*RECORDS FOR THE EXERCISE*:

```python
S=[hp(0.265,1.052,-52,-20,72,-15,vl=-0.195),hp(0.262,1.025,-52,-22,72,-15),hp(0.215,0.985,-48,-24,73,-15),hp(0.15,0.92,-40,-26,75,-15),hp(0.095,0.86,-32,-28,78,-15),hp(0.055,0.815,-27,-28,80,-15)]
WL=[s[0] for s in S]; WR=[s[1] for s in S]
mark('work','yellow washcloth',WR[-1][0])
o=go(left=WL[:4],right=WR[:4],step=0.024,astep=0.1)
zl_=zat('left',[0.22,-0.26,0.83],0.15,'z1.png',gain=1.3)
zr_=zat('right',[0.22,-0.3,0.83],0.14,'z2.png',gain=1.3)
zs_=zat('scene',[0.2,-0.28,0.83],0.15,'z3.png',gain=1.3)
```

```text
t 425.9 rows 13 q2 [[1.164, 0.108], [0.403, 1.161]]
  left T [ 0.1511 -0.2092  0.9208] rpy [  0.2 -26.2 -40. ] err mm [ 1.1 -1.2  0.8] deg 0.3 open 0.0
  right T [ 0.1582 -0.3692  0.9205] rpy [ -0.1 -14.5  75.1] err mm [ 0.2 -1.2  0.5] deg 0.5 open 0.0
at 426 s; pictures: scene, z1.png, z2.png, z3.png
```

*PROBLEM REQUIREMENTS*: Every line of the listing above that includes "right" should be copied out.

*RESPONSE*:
o=go(left=WL[:4],right=WR[:4],step=0.024,astep=0.1)
zr_=zat('right',[0.22,-0.3,0.83],0.14,'z2.png',gain=1.3)
  right T [ 0.1582 -0.3692  0.9205] rpy [ -0.1 -14.5  75.1] err mm [ 0.2 -1.2  0.5] deg 0.5 open 0.0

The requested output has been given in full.